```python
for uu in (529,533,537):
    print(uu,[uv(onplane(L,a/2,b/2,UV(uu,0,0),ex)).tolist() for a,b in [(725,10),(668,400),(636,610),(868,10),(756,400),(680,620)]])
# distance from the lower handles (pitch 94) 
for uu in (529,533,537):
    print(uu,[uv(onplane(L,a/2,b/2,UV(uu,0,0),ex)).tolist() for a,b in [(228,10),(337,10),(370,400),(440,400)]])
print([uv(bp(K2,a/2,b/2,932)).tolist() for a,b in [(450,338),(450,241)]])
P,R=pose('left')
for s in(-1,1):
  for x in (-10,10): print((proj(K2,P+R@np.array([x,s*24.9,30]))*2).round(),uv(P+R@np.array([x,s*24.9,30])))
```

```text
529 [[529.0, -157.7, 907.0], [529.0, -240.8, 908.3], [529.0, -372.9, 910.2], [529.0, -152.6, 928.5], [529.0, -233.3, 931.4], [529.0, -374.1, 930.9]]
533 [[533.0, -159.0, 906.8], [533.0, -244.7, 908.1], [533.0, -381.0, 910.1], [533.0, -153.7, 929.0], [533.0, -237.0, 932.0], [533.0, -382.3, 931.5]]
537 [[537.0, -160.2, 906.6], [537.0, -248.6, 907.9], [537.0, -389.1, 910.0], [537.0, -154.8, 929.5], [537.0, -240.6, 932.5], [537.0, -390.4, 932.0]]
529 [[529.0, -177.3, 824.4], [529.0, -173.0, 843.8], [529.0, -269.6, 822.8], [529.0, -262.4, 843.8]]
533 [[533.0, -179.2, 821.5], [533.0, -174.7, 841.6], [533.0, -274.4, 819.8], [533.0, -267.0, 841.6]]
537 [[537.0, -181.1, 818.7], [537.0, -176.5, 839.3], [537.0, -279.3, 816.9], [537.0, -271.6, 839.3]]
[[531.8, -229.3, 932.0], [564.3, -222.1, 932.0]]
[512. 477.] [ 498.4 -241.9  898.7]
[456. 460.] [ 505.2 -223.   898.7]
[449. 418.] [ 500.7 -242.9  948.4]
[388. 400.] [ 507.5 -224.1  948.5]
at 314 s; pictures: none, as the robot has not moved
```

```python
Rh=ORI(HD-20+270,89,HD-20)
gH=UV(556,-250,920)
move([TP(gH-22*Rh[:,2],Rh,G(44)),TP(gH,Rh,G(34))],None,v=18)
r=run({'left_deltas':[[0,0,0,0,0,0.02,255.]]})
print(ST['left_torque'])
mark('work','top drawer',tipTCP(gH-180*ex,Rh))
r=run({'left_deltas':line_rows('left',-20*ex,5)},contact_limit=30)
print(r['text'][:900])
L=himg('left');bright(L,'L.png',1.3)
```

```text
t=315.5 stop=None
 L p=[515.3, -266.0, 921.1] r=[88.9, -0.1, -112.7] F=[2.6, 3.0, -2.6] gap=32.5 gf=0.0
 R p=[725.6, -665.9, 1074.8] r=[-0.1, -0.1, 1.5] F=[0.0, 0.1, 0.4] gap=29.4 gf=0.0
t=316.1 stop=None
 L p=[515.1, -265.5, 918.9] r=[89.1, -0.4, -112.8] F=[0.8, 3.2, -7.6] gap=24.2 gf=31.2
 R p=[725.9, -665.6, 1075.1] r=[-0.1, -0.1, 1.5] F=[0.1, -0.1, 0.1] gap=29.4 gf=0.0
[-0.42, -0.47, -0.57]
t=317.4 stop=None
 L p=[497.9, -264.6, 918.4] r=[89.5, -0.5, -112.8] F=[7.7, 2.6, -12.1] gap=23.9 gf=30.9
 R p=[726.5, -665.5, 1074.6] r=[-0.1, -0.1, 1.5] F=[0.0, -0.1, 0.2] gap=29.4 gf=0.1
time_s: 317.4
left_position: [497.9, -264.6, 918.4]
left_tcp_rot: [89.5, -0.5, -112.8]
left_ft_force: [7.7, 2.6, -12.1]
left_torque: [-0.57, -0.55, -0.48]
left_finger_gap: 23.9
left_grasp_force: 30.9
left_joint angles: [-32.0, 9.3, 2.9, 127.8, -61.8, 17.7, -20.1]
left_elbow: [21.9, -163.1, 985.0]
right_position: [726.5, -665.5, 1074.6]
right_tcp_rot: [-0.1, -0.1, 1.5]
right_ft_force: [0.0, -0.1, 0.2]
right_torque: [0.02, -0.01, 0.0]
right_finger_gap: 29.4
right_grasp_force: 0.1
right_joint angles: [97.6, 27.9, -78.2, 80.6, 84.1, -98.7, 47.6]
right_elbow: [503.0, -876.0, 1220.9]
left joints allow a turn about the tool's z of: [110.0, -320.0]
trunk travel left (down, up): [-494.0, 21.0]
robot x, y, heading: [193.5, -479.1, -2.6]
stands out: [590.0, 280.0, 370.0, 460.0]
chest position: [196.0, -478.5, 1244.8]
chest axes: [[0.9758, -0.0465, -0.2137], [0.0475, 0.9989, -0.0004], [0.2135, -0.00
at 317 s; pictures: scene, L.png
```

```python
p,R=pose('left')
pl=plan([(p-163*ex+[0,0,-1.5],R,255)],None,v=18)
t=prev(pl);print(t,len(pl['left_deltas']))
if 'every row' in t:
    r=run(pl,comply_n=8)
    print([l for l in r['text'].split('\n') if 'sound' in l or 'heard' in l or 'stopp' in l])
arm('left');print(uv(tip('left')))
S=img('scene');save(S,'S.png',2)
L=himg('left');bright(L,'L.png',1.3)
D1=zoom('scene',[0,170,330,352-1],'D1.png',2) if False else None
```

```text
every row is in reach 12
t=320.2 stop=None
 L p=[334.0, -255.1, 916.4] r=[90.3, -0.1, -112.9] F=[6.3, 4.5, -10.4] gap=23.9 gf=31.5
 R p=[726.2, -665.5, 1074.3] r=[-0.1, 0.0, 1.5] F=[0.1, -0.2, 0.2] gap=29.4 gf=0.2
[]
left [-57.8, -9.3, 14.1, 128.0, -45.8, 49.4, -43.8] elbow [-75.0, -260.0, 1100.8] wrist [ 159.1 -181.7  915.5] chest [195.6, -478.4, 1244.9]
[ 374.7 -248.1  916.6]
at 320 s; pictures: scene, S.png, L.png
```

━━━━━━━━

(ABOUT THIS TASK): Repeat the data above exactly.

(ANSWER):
```python
for uu in (529,533,537):
    print(uu,[uv(onplane(L,a/2,b/2,UV(uu,0,0),ex)).tolist() for a,b in [(725,10),(668,400),(636,610),(868,10),(756,400),(680,620)]])
# distance from the lower handles (pitch 94) 
for uu in (529,533,537):
    print(uu,[uv(onplane(L,a/2,b/2,UV(uu,0,0),ex)).tolist() for a,b in [(228,10),(337,10),(370,400),(440,400)]])
print([uv(bp(K2,a/2,b/2,932)).tolist() for a,b in [(450,338),(450,241)]])
P,R=pose('left')
for s in(-1,1):
  for x in (-10,10): print((proj(K2,P+R@np.array([x,s*24.9,30]))*2).round(),uv(P+R@np.array([x,s*24.9,30])))
```

```text
529 [[529.0, -157.7, 907.0], [529.0, -240.8, 908.3], [529.0, -372.9, 910.2], [529.0, -152.6, 928.5], [529.0, -233.3, 931.4], [529.0, -374.1, 930.9]]
533 [[533.0, -159.0, 906.8], [533.0, -244.7, 908.1], [533.0, -381.0, 910.1], [533.0, -153.7, 929.0], [533.0, -237.0, 932.0], [533.0, -382.3, 931.5]]
537 [[537.0, -160.2, 906.6], [537.0, -248.6, 907.9], [537.0, -389.1, 910.0], [537.0, -154.8, 929.5], [537.0, -240.6, 932.5], [537.0, -390.4, 932.0]]
529 [[529.0, -177.3, 824.4], [529.0, -173.0, 843.8], [529.0, -269.6, 822.8], [529.0, -262.4, 843.8]]
533 [[533.0, -179.2, 821.5], [533.0, -174.7, 841.6], [533.0, -274.4, 819.8], [533.0, -267.0, 841.6]]
537 [[537.0, -181.1, 818.7], [537.0, -176.5, 839.3], [537.0, -279.3, 816.9], [537.0, -271.6, 839.3]]
[[531.8, -229.3, 932.0], [564.3, -222.1, 932.0]]
[512. 477.] [ 498.4 -241.9  898.7]
[456. 460.] [ 505.2 -223.   898.7]
[449. 418.] [ 500.7 -242.9  948.4]
[388. 400.] [ 507.5 -224.1  948.5]
at 314 s; pictures: none, as the robot has not moved
```

```python
Rh=ORI(HD-20+270,89,HD-20)
gH=UV(556,-250,920)
move([TP(gH-22*Rh[:,2],Rh,G(44)),TP(gH,Rh,G(34))],None,v=18)
r=run({'left_deltas':[[0,0,0,0,0,0.02,255.]]})
print(ST['left_torque'])
mark('work','top drawer',tipTCP(gH-180*ex,Rh))
r=run({'left_deltas':line_rows('left',-20*ex,5)},contact_limit=30)
print(r['text'][:900])
L=himg('left');bright(L,'L.png',1.3)
```

```text
t=315.5 stop=None
 L p=[515.3, -266.0, 921.1] r=[88.9, -0.1, -112.7] F=[2.6, 3.0, -2.6] gap=32.5 gf=0.0
 R p=[725.6, -665.9, 1074.8] r=[-0.1, -0.1, 1.5] F=[0.0, 0.1, 0.4] gap=29.4 gf=0.0
t=316.1 stop=None
 L p=[515.1, -265.5, 918.9] r=[89.1, -0.4, -112.8] F=[0.8, 3.2, -7.6] gap=24.2 gf=31.2
 R p=[725.9, -665.6, 1075.1] r=[-0.1, -0.1, 1.5] F=[0.1, -0.1, 0.1] gap=29.4 gf=0.0
[-0.42, -0.47, -0.57]
t=317.4 stop=None
 L p=[497.9, -264.6, 918.4] r=[89.5, -0.5, -112.8] F=[7.7, 2.6, -12.1] gap=23.9 gf=30.9
 R p=[726.5, -665.5, 1074.6] r=[-0.1, -0.1, 1.5] F=[0.0, -0.1, 0.2] gap=29.4 gf=0.1
time_s: 317.4
left_position: [497.9, -264.6, 918.4]
left_tcp_rot: [89.5, -0.5, -112.8]
left_ft_force: [7.7, 2.6, -12.1]
left_torque: [-0.57, -0.55, -0.48]
left_finger_gap: 23.9
left_grasp_force: 30.9
left_joint angles: [-32.0, 9.3, 2.9, 127.8, -61.8, 17.7, -20.1]
left_elbow: [21.9, -163.1, 985.0]
right_position: [726.5, -665.5, 1074.6]
right_tcp_rot: [-0.1, -0.1, 1.5]
right_ft_force: [0.0, -0.1, 0.2]
right_torque: [0.02, -0.01, 0.0]
right_finger_gap: 29.4
right_grasp_force: 0.1
right_joint angles: [97.6, 27.9, -78.2, 80.6, 84.1, -98.7, 47.6]
right_elbow: [503.0, -876.0, 1220.9]
left joints allow a turn about the tool's z of: [110.0, -320.0]
trunk travel left (down, up): [-494.0, 21.0]
robot x, y, heading: [193.5, -479.1, -2.6]
stands out: [590.0, 280.0, 370.0, 460.0]
chest position: [196.0, -478.5, 1244.8]
chest axes: [[0.9758, -0.0465, -0.2137], [0.0475, 0.9989, -0.0004], [0.2135, -0.00
at 317 s; pictures: scene, L.png
```

```python
p,R=pose('left')
pl=plan([(p-163*ex+[0,0,-1.5],R,255)],None,v=18)
t=prev(pl);print(t,len(pl['left_deltas']))
if 'every row' in t:
    r=run(pl,comply_n=8)
    print([l for l in r['text'].split('\n') if 'sound' in l or 'heard' in l or 'stopp' in l])
arm('left');print(uv(tip('left')))
S=img('scene');save(S,'S.png',2)
L=himg('left');bright(L,'L.png',1.3)
D1=zoom('scene',[0,170,330,352-1],'D1.png',2) if False else None
```

```text
every row is in reach 12
t=320.2 stop=None
 L p=[334.0, -255.1, 916.4] r=[90.3, -0.1, -112.9] F=[6.3, 4.5, -10.4] gap=23.9 gf=31.5
 R p=[726.2, -665.5, 1074.3] r=[-0.1, 0.0, 1.5] F=[0.1, -0.2, 0.2] gap=29.4 gf=0.2
[]
left [-57.8, -9.3, 14.1, 128.0, -45.8, 49.4, -43.8] elbow [-75.0, -260.0, 1100.8] wrist [ 159.1 -181.7  915.5] chest [195.6, -478.4, 1244.9]
[ 374.7 -248.1  916.6]
at 320 s; pictures: scene, S.png, L.png
```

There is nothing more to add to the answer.